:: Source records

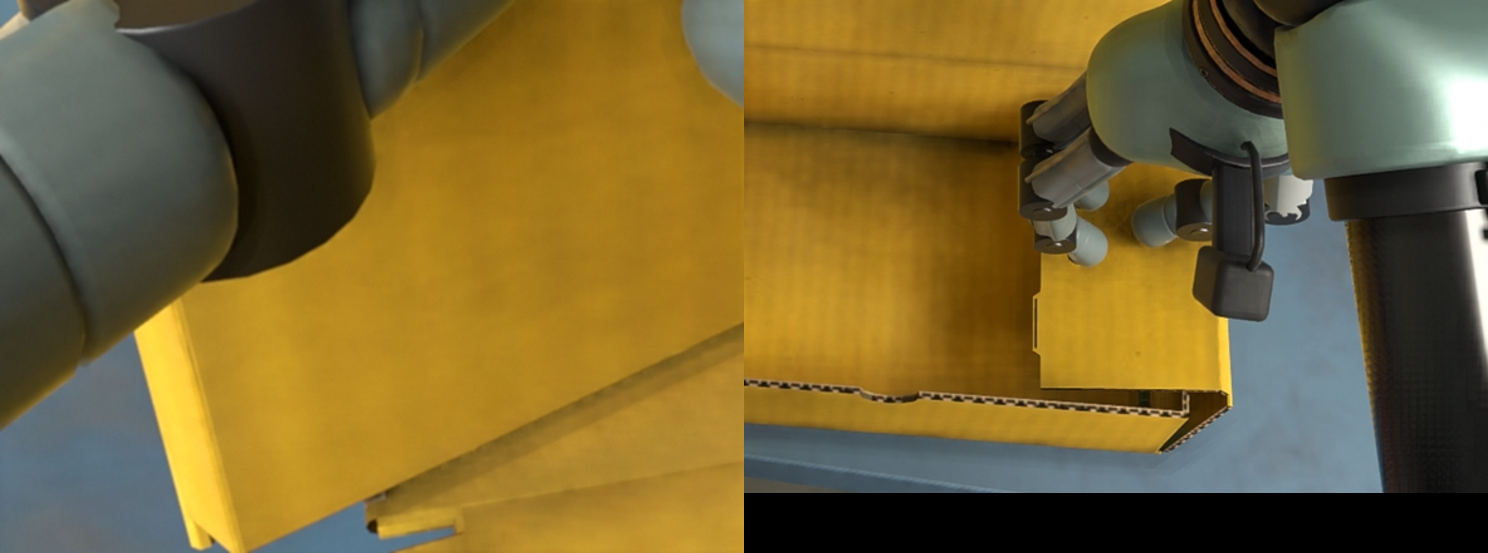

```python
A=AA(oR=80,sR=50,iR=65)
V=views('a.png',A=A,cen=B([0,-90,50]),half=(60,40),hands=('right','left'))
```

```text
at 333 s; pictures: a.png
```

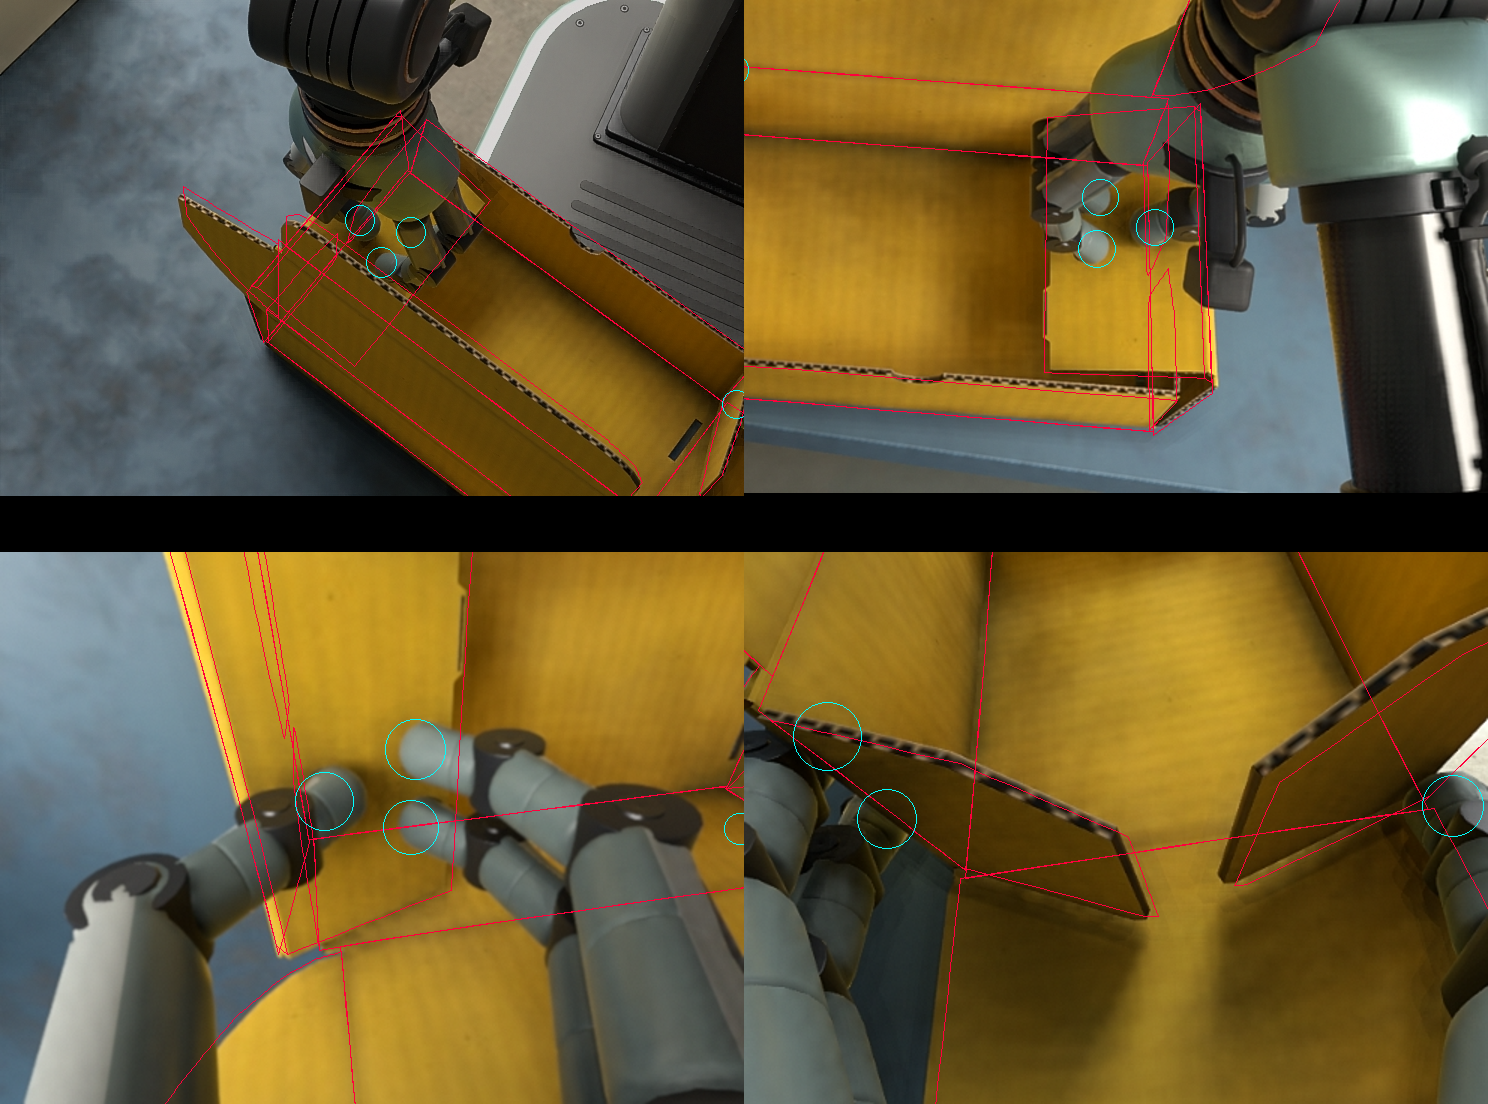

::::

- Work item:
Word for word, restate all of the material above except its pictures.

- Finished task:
```python
A=AA(oR=80,sR=50,iR=65)
V=views('a.png',A=A,cen=B([0,-90,50]),half=(60,40),hands=('right','left'))
```

```text
at 333 s; pictures: a.png
```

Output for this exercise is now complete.